The proposed method makes it possible to purposefully obtain polymer products (1) with a syndiotactic arrangement of substituents in a polymer chain with a given degree of functionalization and molecular weight, depending on the requirements for the polymer. Using the proposed method allows to obtain thermoplastic polymer products (1) with a higher, in comparison with the prototype, complex physical and mechanical properties, which expands the possibilities of their practical use.

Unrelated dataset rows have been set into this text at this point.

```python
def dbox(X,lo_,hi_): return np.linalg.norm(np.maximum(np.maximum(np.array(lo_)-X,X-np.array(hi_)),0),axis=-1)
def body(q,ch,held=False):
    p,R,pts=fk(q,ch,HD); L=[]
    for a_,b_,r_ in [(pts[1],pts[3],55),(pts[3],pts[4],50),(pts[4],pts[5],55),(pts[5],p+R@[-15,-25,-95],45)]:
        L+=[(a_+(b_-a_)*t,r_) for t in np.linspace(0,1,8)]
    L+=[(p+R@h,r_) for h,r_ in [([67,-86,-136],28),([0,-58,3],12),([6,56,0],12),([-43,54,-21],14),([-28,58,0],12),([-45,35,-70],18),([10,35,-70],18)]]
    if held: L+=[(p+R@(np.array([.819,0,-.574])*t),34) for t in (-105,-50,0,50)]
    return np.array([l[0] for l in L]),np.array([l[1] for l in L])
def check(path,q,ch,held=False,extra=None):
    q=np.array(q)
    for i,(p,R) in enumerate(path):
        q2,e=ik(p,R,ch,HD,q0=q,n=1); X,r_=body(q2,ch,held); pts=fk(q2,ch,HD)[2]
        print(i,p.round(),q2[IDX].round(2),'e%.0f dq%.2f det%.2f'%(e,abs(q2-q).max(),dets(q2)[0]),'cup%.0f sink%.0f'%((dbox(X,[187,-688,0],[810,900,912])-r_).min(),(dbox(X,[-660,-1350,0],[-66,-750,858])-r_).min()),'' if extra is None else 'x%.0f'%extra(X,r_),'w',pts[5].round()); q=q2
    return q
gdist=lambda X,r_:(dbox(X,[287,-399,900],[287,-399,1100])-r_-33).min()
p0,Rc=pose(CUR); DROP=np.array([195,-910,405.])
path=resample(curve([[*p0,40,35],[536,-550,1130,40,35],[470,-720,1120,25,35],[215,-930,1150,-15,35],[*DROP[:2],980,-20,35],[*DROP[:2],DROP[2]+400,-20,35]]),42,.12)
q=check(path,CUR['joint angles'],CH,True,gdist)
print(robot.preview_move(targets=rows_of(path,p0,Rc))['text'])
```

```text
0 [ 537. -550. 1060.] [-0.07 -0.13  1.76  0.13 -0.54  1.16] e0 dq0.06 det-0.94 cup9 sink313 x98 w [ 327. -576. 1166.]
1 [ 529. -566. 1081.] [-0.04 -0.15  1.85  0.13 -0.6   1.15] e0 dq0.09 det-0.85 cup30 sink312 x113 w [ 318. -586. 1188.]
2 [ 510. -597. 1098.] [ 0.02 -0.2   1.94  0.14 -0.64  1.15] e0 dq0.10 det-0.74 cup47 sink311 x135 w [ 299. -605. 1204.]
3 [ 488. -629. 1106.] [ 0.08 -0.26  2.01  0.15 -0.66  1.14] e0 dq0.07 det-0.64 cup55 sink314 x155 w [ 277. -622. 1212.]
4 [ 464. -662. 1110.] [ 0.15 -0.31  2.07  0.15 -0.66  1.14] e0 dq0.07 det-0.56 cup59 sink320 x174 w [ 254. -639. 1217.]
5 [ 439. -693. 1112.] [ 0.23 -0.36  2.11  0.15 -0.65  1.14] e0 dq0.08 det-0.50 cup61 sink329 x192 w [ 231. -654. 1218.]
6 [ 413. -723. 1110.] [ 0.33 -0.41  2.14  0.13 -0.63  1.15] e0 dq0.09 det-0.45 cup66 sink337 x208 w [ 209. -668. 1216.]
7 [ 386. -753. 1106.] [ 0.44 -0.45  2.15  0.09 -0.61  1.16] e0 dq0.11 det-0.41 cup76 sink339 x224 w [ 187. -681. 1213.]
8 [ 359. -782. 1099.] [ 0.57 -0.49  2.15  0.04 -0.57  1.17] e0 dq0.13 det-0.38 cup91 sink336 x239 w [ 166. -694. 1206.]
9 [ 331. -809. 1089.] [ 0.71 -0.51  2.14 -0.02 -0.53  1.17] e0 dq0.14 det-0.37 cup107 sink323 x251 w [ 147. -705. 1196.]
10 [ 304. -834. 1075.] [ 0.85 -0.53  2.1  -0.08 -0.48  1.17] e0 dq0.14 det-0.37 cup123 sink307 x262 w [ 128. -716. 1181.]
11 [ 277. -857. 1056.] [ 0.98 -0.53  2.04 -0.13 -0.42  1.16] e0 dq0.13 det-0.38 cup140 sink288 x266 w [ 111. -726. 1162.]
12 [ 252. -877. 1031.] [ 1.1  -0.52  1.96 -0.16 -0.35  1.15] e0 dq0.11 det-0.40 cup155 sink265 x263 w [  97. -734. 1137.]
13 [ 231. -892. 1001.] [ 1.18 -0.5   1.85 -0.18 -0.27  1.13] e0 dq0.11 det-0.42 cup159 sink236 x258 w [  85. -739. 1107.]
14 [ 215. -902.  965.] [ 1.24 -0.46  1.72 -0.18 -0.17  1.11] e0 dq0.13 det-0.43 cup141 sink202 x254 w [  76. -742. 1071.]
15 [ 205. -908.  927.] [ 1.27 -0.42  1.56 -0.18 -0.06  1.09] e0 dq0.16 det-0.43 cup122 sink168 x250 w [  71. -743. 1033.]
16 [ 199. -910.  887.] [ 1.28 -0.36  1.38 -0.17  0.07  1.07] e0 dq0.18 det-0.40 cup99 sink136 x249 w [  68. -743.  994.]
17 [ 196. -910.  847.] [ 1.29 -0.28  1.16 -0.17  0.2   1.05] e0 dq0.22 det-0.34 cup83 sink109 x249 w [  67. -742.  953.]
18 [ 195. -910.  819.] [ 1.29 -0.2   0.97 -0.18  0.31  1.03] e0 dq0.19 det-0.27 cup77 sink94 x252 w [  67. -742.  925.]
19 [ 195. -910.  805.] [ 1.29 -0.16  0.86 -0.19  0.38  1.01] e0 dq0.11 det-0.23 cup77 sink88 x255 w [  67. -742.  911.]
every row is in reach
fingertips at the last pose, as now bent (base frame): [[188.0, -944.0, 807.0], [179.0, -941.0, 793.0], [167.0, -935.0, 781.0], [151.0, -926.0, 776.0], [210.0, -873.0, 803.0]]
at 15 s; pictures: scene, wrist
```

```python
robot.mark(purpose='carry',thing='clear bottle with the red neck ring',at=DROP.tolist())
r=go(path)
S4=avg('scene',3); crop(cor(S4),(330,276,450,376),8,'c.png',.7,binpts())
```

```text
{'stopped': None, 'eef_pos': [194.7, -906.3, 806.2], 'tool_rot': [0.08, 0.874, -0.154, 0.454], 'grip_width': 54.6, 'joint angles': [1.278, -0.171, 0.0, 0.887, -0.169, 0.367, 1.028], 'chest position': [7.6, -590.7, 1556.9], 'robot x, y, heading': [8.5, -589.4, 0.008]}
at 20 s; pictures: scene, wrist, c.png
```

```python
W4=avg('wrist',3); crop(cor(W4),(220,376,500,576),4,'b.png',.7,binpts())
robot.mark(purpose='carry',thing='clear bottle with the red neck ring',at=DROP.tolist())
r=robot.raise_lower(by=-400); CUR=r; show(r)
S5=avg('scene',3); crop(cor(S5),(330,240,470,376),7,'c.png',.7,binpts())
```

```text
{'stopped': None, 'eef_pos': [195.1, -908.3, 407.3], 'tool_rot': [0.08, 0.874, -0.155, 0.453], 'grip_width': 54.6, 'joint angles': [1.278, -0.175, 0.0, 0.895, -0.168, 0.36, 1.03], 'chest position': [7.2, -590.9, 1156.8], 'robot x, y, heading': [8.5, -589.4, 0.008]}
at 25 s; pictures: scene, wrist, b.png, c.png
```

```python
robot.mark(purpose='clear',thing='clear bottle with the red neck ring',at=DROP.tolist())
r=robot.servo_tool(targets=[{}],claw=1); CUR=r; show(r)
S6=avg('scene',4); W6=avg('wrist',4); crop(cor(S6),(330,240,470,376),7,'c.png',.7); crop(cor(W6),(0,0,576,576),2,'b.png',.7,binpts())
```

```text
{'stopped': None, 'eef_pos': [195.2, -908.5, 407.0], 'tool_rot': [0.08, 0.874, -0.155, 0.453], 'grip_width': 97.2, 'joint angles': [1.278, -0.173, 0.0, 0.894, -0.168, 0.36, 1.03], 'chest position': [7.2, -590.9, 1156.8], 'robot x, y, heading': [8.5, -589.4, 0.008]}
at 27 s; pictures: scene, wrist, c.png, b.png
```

Table 1 The results of experiments on the synthesis of polymer products (1) No. p / p The name of indicators Prototype Example No. one 2 3 four 5 6 7 one Characterization of the starting 1,2-polybutadiene: - M _n 790 30000 45000 60,000 75,000 85000 20000 45000 - content, mol.%, 1,2 links 52 80 85 95 84 85 80 85 1,4-links 48 twenty fifteen 5 16 fifteen twenty fifteen - degree of syndiotacticity,% 0 fifty 75 90 60 70 55 75 2 Reaction conditions: - temperature, ° C 40 fifty fifty 40 fifty fifty 40 fifty - duration, hour 5 6 2 5 four four 3 four - molar ratio 1,2-PB: chloroform: NaOH: cat. 1: 2: 2: 0.001 1: 4: 2: 0.002 1: 8: 1,5: 0,001 1: 12: 2: 0.001 1: 14: 2: 0.002 1: 8: 2: 0.002 1: 4: 2: 0.002 1: 3: 2: 0.002 - catalyst TEBAH TEBAH Catamine AB TEBAH TEBAH TEBAH TEBAH TEBAH 3. The characteristic of the modified 1,2-PB: - M _n - 45000 50,000 72000 90,000 88000 20000 47000 - chlorine content, wt.%, 41.5 50.8 10,4 23.3 36.3 5.2 20.7 2.6 - degree of functionalization,%, 80 98 twenty 45 70 10 40 5,0 - content links (a + b), mol.%, 52 80 85 95 84 85 80 85 - state of aggregation viscous liquid solid matter solid matter solid matter solid matter solid matter viscous liquid solid matter

Claims (1)

A method of producing polymers containing dichlorocyclopropane groups in the main chain and side chains of macromolecules by reacting 1,2-polybutadiene with chloroform and an alkaline metal aqueous solution in the presence of a quaternary ammonium salt as a phase transfer catalyst at a temperature of 40-50 ° C for 2-6 h, characterized in that as the starting polymer using syndiotactic 1,2-polybutadiene with a degree of syndiotacticity from 50 to 90% and with a number average molecular weight M _n from 30,000 to 75,000, the content in ma the cromolecules of the 1,2- and 1,4-polymerization units are 80-95 and 5-20 mol.%, respectively, and the interaction of the reagents is carried out at a molar ratio of 1,2-polybutadiene: chloroform: sodium hydroxide: catalyst equal to 1: 4-14 : 1.5-2: 0.001-0.002.